The Smiths installed red lightbulbs in their London studio to create the perfect atmosphere to record this song in.
The oscillating guitar is similar to the one heard in The Rolling Stones' cover of Bo Diddley's song "I Need You Baby (Mona)." Johnny Marr was a big fan of both Bo Diddley and The Rolling Stones, and has cited both as an influence. Another instance of him borrowing a riff from The Stones is in the song "There Is A Light That Never Goes Out."
The attention-grabbing intro was intentional. "I wanted an introduction that was almost as potent as 'Layla,' Johnny Marr told Rolling Stone. "When it plays in a club or a pub, everyone knows what it is."
Morrissey lifted the line, "The heir to nothing in particular," from the 19th century novel Middlemarch by George Eliot, who wrote: "To be born the son of a Middlemarch manufacturer, and inevitable heir to nothing in particular."
Many of us thought the opening line was:
I am the sun and the air
Of a shyness that is criminally vulgar
But that first line is really "I am the son and the heir," which makes more sense, with Morrissey implying that his criminally vulgar shyness has been passed down. This is something we learned when we first saw the printed lyrics.

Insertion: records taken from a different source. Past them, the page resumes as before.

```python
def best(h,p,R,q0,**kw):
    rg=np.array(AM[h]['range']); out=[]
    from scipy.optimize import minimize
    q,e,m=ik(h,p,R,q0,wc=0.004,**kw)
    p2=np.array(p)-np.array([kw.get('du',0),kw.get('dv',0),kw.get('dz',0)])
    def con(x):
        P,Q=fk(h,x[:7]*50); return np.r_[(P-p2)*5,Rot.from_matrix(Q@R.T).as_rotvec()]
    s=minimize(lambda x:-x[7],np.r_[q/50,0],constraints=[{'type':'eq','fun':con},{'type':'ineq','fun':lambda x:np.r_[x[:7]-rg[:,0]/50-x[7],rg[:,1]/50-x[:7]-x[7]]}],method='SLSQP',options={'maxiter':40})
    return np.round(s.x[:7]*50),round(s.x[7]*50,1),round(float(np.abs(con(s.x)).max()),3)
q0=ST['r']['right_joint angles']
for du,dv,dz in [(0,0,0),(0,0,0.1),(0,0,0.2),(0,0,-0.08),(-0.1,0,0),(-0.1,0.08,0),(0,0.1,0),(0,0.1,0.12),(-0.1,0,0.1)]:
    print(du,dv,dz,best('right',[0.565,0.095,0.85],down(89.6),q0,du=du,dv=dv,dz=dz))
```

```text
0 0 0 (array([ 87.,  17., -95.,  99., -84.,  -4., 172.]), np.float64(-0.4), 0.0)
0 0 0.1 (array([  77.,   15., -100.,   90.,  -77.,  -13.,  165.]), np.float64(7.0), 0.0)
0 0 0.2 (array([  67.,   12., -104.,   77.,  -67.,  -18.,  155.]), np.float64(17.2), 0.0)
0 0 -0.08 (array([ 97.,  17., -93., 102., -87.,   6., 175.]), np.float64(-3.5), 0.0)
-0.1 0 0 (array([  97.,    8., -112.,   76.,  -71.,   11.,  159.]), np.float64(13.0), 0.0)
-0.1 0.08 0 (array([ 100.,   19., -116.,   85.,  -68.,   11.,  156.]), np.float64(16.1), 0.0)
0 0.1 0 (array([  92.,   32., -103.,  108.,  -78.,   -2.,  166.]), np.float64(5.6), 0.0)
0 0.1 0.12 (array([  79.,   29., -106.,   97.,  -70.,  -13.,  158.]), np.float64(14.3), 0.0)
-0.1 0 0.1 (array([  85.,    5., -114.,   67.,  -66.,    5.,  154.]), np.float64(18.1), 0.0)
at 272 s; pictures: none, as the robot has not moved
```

Their producer, John Porter, is one of those who misjudged the lyric. Marr told The Guardian: "I remember when Morrissey first sang, 'I am the son and the heir...' John Porter went, 'Ah great, the elements!' Morrissey continued, '...of a shyness that is criminally vulgar.' I knew he'd hit the bullseye there and then."
Despite being one of their most popular songs, "How Soon Is Now?" didn't always show up in The Smiths' setlists. That's because it was really hard to play live, especially the guitar section that required so much studio sorcery. Bassist Andy Rourke called it "the bane of The Smiths' live career."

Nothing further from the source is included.